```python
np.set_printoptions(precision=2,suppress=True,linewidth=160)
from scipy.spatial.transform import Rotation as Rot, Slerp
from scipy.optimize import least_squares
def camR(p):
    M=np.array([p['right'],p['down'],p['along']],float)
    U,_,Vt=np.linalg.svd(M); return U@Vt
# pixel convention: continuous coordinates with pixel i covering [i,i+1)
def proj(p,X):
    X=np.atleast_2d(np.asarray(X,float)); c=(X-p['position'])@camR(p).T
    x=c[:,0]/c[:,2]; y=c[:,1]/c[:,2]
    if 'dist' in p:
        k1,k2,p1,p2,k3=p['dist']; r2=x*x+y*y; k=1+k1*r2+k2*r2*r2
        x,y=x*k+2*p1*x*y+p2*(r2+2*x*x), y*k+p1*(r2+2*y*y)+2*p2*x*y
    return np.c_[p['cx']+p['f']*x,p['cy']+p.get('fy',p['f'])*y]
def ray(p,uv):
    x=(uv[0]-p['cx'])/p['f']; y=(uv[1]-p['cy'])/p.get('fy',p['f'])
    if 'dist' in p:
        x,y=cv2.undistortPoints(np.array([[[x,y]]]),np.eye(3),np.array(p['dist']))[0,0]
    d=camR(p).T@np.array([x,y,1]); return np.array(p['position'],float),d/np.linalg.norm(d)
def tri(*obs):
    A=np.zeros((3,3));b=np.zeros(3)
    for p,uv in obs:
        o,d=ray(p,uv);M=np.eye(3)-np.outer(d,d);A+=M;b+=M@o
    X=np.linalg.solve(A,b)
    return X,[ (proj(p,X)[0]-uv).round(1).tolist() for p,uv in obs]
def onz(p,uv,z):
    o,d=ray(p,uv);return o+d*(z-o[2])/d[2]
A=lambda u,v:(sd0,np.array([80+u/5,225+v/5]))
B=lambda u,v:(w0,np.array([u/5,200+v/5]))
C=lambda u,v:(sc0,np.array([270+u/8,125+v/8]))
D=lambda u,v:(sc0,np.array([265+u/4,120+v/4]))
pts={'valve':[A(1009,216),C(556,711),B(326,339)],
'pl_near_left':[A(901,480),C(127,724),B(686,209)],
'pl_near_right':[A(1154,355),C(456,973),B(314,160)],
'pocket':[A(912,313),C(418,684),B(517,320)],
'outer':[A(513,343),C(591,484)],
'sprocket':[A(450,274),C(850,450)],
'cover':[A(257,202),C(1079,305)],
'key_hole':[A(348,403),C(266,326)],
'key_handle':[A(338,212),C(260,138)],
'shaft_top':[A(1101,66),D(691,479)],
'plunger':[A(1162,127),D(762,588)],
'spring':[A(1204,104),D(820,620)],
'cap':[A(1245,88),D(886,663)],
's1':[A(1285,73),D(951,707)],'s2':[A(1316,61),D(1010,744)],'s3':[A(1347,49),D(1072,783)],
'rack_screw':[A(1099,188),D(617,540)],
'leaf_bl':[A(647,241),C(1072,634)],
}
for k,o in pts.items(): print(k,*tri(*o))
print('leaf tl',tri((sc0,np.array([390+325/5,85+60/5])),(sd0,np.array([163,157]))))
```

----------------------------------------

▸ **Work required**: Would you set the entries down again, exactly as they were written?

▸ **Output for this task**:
```python
np.set_printoptions(precision=2,suppress=True,linewidth=160)
from scipy.spatial.transform import Rotation as Rot, Slerp
from scipy.optimize import least_squares
def camR(p):
    M=np.array([p['right'],p['down'],p['along']],float)
    U,_,Vt=np.linalg.svd(M); return U@Vt
# pixel convention: continuous coordinates with pixel i covering [i,i+1)
def proj(p,X):
    X=np.atleast_2d(np.asarray(X,float)); c=(X-p['position'])@camR(p).T
    x=c[:,0]/c[:,2]; y=c[:,1]/c[:,2]
    if 'dist' in p:
        k1,k2,p1,p2,k3=p['dist']; r2=x*x+y*y; k=1+k1*r2+k2*r2*r2
        x,y=x*k+2*p1*x*y+p2*(r2+2*x*x), y*k+p1*(r2+2*y*y)+2*p2*x*y
    return np.c_[p['cx']+p['f']*x,p['cy']+p.get('fy',p['f'])*y]
def ray(p,uv):
    x=(uv[0]-p['cx'])/p['f']; y=(uv[1]-p['cy'])/p.get('fy',p['f'])
    if 'dist' in p:
        x,y=cv2.undistortPoints(np.array([[[x,y]]]),np.eye(3),np.array(p['dist']))[0,0]
    d=camR(p).T@np.array([x,y,1]); return np.array(p['position'],float),d/np.linalg.norm(d)
def tri(*obs):
    A=np.zeros((3,3));b=np.zeros(3)
    for p,uv in obs:
        o,d=ray(p,uv);M=np.eye(3)-np.outer(d,d);A+=M;b+=M@o
    X=np.linalg.solve(A,b)
    return X,[ (proj(p,X)[0]-uv).round(1).tolist() for p,uv in obs]
def onz(p,uv,z):
    o,d=ray(p,uv);return o+d*(z-o[2])/d[2]
A=lambda u,v:(sd0,np.array([80+u/5,225+v/5]))
B=lambda u,v:(w0,np.array([u/5,200+v/5]))
C=lambda u,v:(sc0,np.array([270+u/8,125+v/8]))
D=lambda u,v:(sc0,np.array([265+u/4,120+v/4]))
pts={'valve':[A(1009,216),C(556,711),B(326,339)],
'pl_near_left':[A(901,480),C(127,724),B(686,209)],
'pl_near_right':[A(1154,355),C(456,973),B(314,160)],
'pocket':[A(912,313),C(418,684),B(517,320)],
'outer':[A(513,343),C(591,484)],
'sprocket':[A(450,274),C(850,450)],
'cover':[A(257,202),C(1079,305)],
'key_hole':[A(348,403),C(266,326)],
'key_handle':[A(338,212),C(260,138)],
'shaft_top':[A(1101,66),D(691,479)],
'plunger':[A(1162,127),D(762,588)],
'spring':[A(1204,104),D(820,620)],
'cap':[A(1245,88),D(886,663)],
's1':[A(1285,73),D(951,707)],'s2':[A(1316,61),D(1010,744)],'s3':[A(1347,49),D(1072,783)],
'rack_screw':[A(1099,188),D(617,540)],
'leaf_bl':[A(647,241),C(1072,634)],
}
for k,o in pts.items(): print(k,*tri(*o))
print('leaf tl',tri((sc0,np.array([390+325/5,85+60/5])),(sd0,np.array([163,157]))))
```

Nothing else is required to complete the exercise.